Awards and accolades
Aliens was nominated for seven
Academy Awards including Best Music, Best Sound, Best Film Editing, and Best Art Direction/Set Decoration. The film won two awards for
Sound Effects Editing and
Visual Effects. Sigourney Weaver received her first Academy Award nomination for
Best Actress. Although Weaver didn't win, it was considered a landmark nomination for an actress to be considered for a science fiction/horror film, a genre which was given little recognition by the Academy in 1986.
Aliens won eight
Saturn Awards in the categories of Best science fiction film, Best actress (Sigourney Weaver), Best supporting actor (
Bill Paxton), Best supporting actress (
Jenette Goldstein), Best performance by a younger actor (
Carrie Henn), Best direction (James Cameron), Best writing (James Cameron), and Best special effects (
Stan Winston and the L.A. Effects Group).
Time Magazine named
Aliens in their Best of '86 list calling it a "technically awesome blend of the horror, sci-fi and service- comedy genres." In 2007,
Entertainment Weekly named
Aliens as the second-best action movie of all time, behind
Die Hard. IGN ranked it third in its "Top 25 Action Films of All-Time", stating that "there won't be an
Alien movie as scary – or exciting – as this one made ever again."
Special edition
A "Special Edition" of
Aliens was released in 1992 on
laserdisc and
VHS that restored seventeen minutes of deleted footage. These additions include a segment showing Newt's family first encountering the derelict spacecraft on LV-426, Ripley learning that her daughter died during the years that Ripley was in hypersleep, a scene in the operations building in which the Marines use sentry guns against the Aliens, and several extended dialogue scenes between Ripley and the Marines.
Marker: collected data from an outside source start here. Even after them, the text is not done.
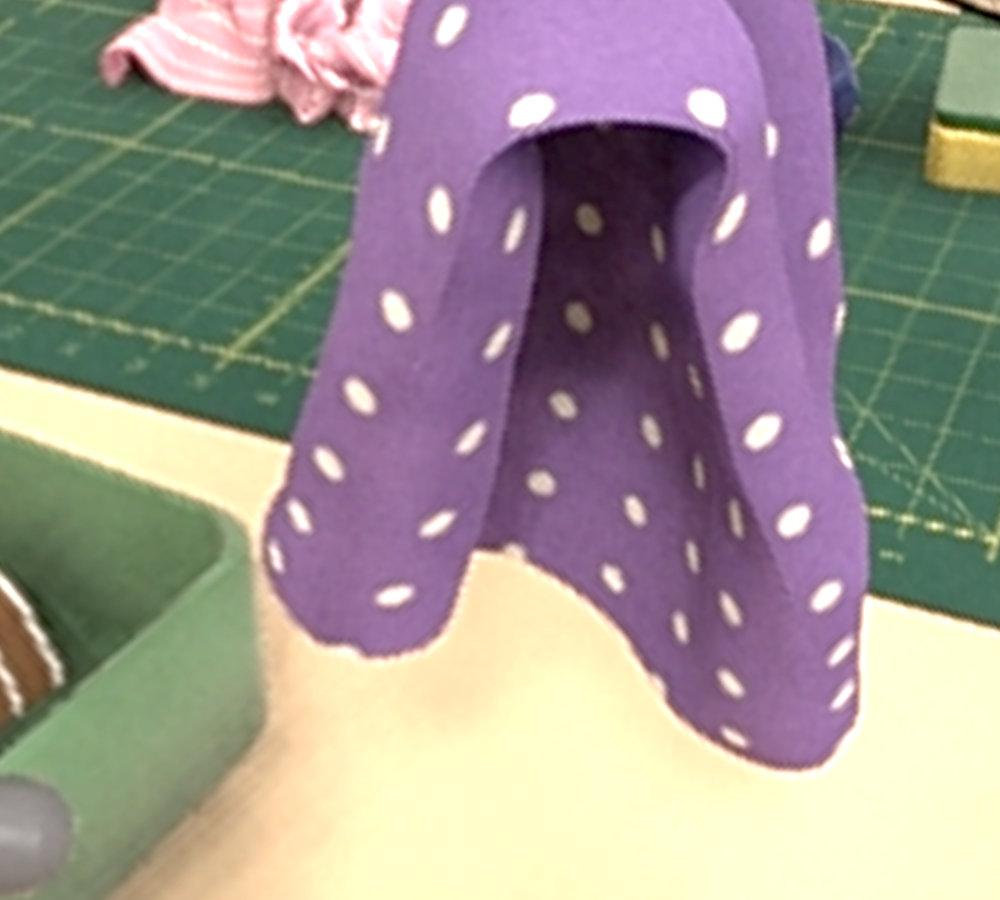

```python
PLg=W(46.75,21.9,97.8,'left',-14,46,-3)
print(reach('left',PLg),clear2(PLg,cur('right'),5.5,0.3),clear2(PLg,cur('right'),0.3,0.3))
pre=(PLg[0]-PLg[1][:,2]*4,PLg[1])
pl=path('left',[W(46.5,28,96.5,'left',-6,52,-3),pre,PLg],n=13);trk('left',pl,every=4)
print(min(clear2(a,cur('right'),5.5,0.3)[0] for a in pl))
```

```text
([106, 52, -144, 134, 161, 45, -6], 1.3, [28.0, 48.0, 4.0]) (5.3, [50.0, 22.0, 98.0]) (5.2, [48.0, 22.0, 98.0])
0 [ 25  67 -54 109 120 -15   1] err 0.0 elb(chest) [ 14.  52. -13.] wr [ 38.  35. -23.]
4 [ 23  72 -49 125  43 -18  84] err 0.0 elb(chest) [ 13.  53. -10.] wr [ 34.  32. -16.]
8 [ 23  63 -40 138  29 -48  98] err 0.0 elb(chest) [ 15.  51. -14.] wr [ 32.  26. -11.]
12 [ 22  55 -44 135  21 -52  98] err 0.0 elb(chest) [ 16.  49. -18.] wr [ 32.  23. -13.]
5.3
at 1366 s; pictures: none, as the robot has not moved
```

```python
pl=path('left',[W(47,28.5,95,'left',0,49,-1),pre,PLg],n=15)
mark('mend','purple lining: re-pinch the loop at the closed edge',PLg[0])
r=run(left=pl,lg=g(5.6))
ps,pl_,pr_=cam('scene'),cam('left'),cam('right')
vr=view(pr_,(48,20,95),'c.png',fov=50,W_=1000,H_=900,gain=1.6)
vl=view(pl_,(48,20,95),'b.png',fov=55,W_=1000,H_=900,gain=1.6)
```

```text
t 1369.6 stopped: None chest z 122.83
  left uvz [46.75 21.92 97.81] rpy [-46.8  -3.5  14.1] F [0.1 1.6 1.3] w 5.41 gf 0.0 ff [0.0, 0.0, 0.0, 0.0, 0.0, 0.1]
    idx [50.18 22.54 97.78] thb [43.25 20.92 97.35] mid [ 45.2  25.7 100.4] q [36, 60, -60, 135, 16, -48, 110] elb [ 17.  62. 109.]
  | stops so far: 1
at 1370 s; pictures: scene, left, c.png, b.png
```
The special edition was released as part of
The Alien Legacy DVD box set in 1999 along with
Alien and
Alien 3. Both the theatrical version and the special edition were released again in 2003 as part of the
Alien Quadrilogy DVD box set along with similar versions of
Alien,
Alien 3, and
Alien Resurrection. A separate two-disc "Special Collector's Edition" DVD of
Aliens was released on
January 6,
2004 containing the same material as the two
Aliens discs in the
Quadrilogy set. Additional content in these versions included an
audio commentary for the special edition featuring director James Cameron, producer Gale Hurd, special effects artist
Stan Winston and supervisors Robert and Dennis Skotak, miniature effects supervisor Pat McClung, and actors Christopher and Carrie Henn, Michael Biehn, Bill Paxton, Lance Henriksen, and Jenette Goldstein. The second disc included special features relating to pre-production, production, and post-production.